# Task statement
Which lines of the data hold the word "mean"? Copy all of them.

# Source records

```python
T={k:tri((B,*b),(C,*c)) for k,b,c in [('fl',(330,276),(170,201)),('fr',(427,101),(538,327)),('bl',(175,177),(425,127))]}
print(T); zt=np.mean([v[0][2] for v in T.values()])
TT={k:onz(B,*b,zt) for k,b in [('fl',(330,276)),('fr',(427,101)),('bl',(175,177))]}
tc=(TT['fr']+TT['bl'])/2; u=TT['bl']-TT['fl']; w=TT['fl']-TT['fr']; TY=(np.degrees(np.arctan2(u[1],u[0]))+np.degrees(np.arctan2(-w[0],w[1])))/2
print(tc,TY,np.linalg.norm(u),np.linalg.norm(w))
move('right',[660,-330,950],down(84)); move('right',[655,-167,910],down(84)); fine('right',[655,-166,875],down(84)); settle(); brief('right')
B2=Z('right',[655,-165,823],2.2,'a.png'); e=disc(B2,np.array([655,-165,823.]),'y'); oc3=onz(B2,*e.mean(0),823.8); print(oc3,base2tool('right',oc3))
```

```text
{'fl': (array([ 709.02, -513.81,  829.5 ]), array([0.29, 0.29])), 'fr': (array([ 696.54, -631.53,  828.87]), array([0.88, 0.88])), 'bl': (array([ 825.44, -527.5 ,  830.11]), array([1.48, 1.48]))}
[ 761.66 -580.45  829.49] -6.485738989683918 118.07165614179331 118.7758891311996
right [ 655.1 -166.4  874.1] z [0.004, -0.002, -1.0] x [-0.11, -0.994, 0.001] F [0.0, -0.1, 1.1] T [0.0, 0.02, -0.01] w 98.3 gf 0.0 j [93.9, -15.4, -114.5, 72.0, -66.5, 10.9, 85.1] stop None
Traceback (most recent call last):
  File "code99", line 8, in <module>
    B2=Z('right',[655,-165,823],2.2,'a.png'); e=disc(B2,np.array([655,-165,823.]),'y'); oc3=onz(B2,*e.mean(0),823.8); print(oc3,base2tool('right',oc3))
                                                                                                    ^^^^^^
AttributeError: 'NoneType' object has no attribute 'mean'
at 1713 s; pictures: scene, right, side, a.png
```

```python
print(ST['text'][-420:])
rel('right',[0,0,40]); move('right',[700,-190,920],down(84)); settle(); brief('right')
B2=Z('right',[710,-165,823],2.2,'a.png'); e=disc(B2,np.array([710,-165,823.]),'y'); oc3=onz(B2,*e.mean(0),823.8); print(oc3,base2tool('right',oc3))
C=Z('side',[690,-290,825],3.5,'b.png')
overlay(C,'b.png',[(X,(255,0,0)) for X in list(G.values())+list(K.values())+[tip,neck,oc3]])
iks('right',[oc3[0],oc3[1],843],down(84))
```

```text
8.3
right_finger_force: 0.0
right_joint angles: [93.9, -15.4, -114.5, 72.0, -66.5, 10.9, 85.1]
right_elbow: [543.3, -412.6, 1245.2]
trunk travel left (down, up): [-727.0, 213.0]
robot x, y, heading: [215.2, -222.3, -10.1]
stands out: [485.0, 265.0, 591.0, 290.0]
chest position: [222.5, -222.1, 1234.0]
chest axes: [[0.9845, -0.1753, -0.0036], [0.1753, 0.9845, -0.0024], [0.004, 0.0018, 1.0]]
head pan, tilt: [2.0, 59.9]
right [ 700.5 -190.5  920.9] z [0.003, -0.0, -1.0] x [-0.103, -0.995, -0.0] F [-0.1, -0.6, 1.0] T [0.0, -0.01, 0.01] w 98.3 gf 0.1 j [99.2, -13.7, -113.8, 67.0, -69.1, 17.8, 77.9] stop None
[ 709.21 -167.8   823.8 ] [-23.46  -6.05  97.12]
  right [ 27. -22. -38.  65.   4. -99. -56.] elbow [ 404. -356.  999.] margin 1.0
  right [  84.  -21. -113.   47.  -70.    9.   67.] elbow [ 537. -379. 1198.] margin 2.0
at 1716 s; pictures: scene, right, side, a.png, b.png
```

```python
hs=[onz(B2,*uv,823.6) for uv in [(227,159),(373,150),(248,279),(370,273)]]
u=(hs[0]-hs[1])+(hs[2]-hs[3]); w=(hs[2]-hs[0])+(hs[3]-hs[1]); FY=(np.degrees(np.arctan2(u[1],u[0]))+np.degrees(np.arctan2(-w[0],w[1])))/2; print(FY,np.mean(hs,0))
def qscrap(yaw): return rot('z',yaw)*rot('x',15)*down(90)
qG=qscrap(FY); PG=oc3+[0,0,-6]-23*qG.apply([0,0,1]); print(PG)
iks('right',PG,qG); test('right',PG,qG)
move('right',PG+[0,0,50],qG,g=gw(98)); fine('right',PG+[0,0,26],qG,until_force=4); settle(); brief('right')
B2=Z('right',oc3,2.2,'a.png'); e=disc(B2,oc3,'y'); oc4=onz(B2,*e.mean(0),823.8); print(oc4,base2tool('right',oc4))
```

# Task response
print(T); zt=np.mean([v[0][2] for v in T.values()])
B2=Z('right',[655,-165,823],2.2,'a.png'); e=disc(B2,np.array([655,-165,823.]),'y'); oc3=onz(B2,*e.mean(0),823.8); print(oc3,base2tool('right',oc3))
    B2=Z('right',[655,-165,823],2.2,'a.png'); e=disc(B2,np.array([655,-165,823.]),'y'); oc3=onz(B2,*e.mean(0),823.8); print(oc3,base2tool('right',oc3))
AttributeError: 'NoneType' object has no attribute 'mean'
B2=Z('right',[710,-165,823],2.2,'a.png'); e=disc(B2,np.array([710,-165,823.]),'y'); oc3=onz(B2,*e.mean(0),823.8); print(oc3,base2tool('right',oc3))
u=(hs[0]-hs[1])+(hs[2]-hs[3]); w=(hs[2]-hs[0])+(hs[3]-hs[1]); FY=(np.degrees(np.arctan2(u[1],u[0]))+np.degrees(np.arctan2(-w[0],w[1])))/2; print(FY,np.mean(hs,0))
B2=Z('right',oc3,2.2,'a.png'); e=disc(B2,oc3,'y'); oc4=onz(B2,*e.mean(0),823.8); print(oc4,base2tool('right',oc4))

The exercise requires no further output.